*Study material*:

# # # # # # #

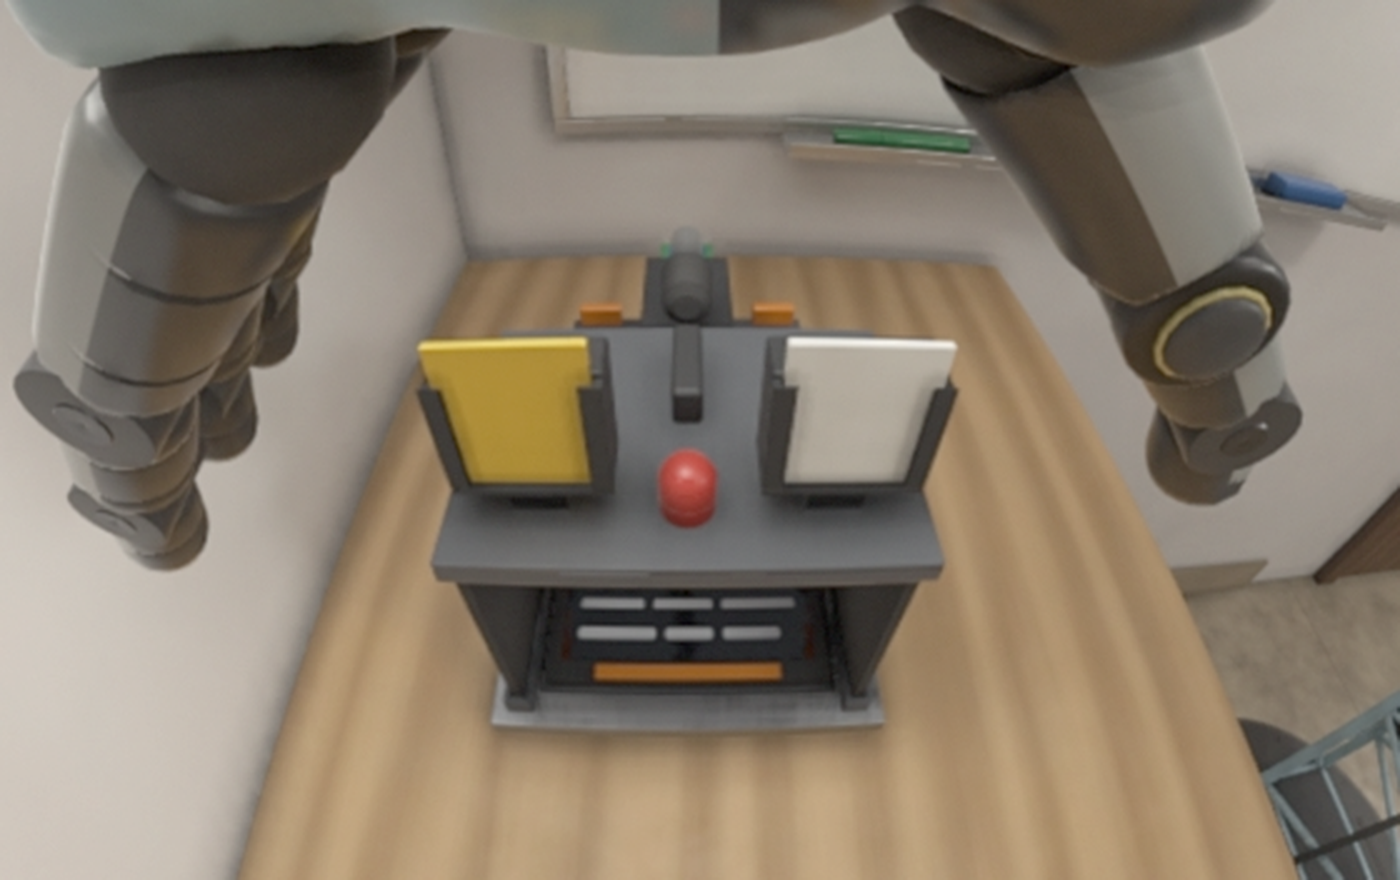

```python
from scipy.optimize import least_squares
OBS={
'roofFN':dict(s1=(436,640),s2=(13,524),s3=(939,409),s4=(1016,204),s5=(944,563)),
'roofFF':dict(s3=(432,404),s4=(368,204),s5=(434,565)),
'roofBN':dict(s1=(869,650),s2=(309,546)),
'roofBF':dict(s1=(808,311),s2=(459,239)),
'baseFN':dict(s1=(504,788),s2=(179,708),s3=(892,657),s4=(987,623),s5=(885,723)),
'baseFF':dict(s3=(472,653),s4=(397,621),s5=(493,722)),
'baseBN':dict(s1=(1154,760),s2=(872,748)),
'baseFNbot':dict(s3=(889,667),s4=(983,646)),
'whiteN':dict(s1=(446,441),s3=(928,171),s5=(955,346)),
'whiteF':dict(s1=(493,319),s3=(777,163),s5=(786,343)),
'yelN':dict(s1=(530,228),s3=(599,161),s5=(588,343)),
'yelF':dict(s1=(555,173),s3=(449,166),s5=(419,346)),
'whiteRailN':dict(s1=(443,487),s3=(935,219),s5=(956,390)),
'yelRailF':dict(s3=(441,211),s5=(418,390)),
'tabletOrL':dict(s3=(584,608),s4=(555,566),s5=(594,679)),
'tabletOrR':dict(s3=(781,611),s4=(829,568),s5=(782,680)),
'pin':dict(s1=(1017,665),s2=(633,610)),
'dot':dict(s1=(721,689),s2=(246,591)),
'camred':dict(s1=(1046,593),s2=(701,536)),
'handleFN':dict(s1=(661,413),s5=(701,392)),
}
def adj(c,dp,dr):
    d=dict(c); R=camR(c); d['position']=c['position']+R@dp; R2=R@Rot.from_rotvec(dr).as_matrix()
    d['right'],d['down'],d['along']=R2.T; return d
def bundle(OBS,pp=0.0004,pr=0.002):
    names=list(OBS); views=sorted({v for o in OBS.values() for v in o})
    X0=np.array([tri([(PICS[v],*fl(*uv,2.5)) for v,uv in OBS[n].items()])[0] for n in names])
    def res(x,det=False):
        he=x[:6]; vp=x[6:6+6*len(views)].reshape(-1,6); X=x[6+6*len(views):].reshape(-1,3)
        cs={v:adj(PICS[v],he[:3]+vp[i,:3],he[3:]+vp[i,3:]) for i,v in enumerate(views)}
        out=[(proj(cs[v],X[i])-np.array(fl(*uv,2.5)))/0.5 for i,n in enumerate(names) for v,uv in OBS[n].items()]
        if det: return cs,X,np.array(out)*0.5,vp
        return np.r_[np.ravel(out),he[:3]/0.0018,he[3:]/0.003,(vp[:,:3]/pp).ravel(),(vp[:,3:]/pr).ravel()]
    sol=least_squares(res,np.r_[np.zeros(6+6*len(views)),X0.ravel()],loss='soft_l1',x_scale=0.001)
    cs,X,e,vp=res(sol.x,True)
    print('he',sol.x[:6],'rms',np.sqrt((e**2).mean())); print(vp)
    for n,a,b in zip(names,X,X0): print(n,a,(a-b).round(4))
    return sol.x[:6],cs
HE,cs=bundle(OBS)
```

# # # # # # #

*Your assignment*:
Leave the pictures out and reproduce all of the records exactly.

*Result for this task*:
```python
from scipy.optimize import least_squares
OBS={
'roofFN':dict(s1=(436,640),s2=(13,524),s3=(939,409),s4=(1016,204),s5=(944,563)),
'roofFF':dict(s3=(432,404),s4=(368,204),s5=(434,565)),
'roofBN':dict(s1=(869,650),s2=(309,546)),
'roofBF':dict(s1=(808,311),s2=(459,239)),
'baseFN':dict(s1=(504,788),s2=(179,708),s3=(892,657),s4=(987,623),s5=(885,723)),
'baseFF':dict(s3=(472,653),s4=(397,621),s5=(493,722)),
'baseBN':dict(s1=(1154,760),s2=(872,748)),
'baseFNbot':dict(s3=(889,667),s4=(983,646)),
'whiteN':dict(s1=(446,441),s3=(928,171),s5=(955,346)),
'whiteF':dict(s1=(493,319),s3=(777,163),s5=(786,343)),
'yelN':dict(s1=(530,228),s3=(599,161),s5=(588,343)),
'yelF':dict(s1=(555,173),s3=(449,166),s5=(419,346)),
'whiteRailN':dict(s1=(443,487),s3=(935,219),s5=(956,390)),
'yelRailF':dict(s3=(441,211),s5=(418,390)),
'tabletOrL':dict(s3=(584,608),s4=(555,566),s5=(594,679)),
'tabletOrR':dict(s3=(781,611),s4=(829,568),s5=(782,680)),
'pin':dict(s1=(1017,665),s2=(633,610)),
'dot':dict(s1=(721,689),s2=(246,591)),
'camred':dict(s1=(1046,593),s2=(701,536)),
'handleFN':dict(s1=(661,413),s5=(701,392)),
}
def adj(c,dp,dr):
    d=dict(c); R=camR(c); d['position']=c['position']+R@dp; R2=R@Rot.from_rotvec(dr).as_matrix()
    d['right'],d['down'],d['along']=R2.T; return d
def bundle(OBS,pp=0.0004,pr=0.002):
    names=list(OBS); views=sorted({v for o in OBS.values() for v in o})
    X0=np.array([tri([(PICS[v],*fl(*uv,2.5)) for v,uv in OBS[n].items()])[0] for n in names])
    def res(x,det=False):
        he=x[:6]; vp=x[6:6+6*len(views)].reshape(-1,6); X=x[6+6*len(views):].reshape(-1,3)
        cs={v:adj(PICS[v],he[:3]+vp[i,:3],he[3:]+vp[i,3:]) for i,v in enumerate(views)}
        out=[(proj(cs[v],X[i])-np.array(fl(*uv,2.5)))/0.5 for i,n in enumerate(names) for v,uv in OBS[n].items()]
        if det: return cs,X,np.array(out)*0.5,vp
        return np.r_[np.ravel(out),he[:3]/0.0018,he[3:]/0.003,(vp[:,:3]/pp).ravel(),(vp[:,3:]/pr).ravel()]
    sol=least_squares(res,np.r_[np.zeros(6+6*len(views)),X0.ravel()],loss='soft_l1',x_scale=0.001)
    cs,X,e,vp=res(sol.x,True)
    print('he',sol.x[:6],'rms',np.sqrt((e**2).mean())); print(vp)
    for n,a,b in zip(names,X,X0): print(n,a,(a-b).round(4))
    return sol.x[:6],cs
HE,cs=bundle(OBS)
```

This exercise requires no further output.